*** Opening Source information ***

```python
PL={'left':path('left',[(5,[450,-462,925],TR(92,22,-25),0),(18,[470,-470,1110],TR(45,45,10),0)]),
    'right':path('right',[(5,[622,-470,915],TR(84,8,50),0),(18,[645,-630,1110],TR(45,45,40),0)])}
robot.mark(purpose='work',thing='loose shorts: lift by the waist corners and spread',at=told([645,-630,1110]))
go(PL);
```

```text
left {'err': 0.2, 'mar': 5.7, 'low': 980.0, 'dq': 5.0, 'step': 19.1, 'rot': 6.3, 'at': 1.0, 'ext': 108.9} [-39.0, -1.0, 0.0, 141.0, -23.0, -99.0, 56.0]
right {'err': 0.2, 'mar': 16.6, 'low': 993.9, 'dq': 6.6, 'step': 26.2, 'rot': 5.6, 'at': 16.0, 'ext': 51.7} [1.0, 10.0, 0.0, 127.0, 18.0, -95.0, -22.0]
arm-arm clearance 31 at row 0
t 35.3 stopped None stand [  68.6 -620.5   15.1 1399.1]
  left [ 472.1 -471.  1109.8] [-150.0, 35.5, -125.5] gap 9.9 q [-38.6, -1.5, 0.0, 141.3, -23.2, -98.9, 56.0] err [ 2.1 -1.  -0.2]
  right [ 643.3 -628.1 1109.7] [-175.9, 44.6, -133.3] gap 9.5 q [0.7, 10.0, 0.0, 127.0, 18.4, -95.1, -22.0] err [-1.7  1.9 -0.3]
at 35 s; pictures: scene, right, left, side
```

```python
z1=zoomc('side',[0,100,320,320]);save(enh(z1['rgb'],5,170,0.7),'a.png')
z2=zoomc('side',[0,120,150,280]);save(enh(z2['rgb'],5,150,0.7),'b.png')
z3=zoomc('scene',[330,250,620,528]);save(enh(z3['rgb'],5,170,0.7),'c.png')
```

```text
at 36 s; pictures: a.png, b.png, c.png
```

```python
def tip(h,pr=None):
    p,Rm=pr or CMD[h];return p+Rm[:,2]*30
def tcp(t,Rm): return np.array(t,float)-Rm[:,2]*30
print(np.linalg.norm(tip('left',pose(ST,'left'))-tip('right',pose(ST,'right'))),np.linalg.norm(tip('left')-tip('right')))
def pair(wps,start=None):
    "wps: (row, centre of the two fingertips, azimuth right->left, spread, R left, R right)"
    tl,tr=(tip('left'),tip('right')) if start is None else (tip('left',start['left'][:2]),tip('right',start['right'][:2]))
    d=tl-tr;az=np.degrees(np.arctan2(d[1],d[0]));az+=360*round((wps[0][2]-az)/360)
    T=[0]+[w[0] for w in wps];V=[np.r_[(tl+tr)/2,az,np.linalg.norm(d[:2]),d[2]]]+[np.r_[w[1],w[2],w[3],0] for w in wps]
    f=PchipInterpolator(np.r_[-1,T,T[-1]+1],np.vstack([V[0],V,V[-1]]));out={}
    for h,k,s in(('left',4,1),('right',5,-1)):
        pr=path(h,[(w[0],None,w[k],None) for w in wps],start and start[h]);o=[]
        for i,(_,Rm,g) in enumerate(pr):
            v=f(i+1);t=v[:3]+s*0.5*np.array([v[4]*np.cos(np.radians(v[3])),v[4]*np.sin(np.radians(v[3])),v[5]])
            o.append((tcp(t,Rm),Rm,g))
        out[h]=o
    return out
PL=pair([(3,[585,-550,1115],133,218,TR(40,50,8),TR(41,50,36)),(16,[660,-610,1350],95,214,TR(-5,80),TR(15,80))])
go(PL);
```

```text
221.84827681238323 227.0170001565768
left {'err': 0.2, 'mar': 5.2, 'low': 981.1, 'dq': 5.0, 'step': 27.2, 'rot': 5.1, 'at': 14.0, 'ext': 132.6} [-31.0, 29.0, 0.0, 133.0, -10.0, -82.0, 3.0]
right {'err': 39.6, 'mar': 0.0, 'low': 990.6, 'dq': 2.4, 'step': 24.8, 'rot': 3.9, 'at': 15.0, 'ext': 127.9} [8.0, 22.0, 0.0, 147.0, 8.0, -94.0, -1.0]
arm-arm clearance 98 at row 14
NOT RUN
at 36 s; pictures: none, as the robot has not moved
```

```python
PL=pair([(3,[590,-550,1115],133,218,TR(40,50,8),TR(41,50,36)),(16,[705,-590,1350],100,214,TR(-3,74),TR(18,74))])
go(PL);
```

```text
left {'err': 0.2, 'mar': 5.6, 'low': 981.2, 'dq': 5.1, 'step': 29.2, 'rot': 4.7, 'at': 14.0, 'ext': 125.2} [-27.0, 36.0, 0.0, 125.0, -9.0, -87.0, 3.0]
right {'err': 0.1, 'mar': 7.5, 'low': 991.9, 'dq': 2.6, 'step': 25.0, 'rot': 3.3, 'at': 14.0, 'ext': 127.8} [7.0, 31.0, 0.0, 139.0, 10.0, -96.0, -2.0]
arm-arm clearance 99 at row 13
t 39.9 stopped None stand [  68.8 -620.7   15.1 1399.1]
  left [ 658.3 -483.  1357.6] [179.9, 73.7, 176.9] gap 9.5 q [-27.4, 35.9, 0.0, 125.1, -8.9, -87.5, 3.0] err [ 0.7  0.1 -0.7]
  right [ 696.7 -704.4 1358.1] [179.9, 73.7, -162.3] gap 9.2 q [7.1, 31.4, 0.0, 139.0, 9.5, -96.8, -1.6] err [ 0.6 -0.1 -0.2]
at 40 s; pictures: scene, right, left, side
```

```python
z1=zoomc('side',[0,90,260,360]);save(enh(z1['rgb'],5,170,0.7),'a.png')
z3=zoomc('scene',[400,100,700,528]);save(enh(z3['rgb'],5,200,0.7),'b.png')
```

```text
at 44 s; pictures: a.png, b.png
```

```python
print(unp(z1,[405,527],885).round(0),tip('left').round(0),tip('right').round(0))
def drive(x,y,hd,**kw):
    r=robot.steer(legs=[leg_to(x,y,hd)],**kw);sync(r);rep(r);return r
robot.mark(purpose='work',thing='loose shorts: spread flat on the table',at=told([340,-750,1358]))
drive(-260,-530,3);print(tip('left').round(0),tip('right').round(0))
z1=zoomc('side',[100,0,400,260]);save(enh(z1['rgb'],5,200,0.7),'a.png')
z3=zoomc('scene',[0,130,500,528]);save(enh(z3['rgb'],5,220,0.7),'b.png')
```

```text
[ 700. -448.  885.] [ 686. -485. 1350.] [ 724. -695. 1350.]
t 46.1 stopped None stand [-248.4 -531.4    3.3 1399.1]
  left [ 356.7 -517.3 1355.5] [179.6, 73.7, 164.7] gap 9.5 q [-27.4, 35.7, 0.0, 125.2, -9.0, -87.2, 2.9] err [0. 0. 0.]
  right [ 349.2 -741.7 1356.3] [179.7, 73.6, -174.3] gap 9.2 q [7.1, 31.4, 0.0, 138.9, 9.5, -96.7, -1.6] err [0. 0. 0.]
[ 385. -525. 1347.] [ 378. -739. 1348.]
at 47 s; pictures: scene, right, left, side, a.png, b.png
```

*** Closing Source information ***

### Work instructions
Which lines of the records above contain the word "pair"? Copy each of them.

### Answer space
def pair(wps,start=None):
PL=pair([(3,[585,-550,1115],133,218,TR(40,50,8),TR(41,50,36)),(16,[660,-610,1350],95,214,TR(-5,80),TR(15,80))])
PL=pair([(3,[590,-550,1115],133,218,TR(40,50,8),TR(41,50,36)),(16,[705,-590,1350],100,214,TR(-3,74),TR(18,74))])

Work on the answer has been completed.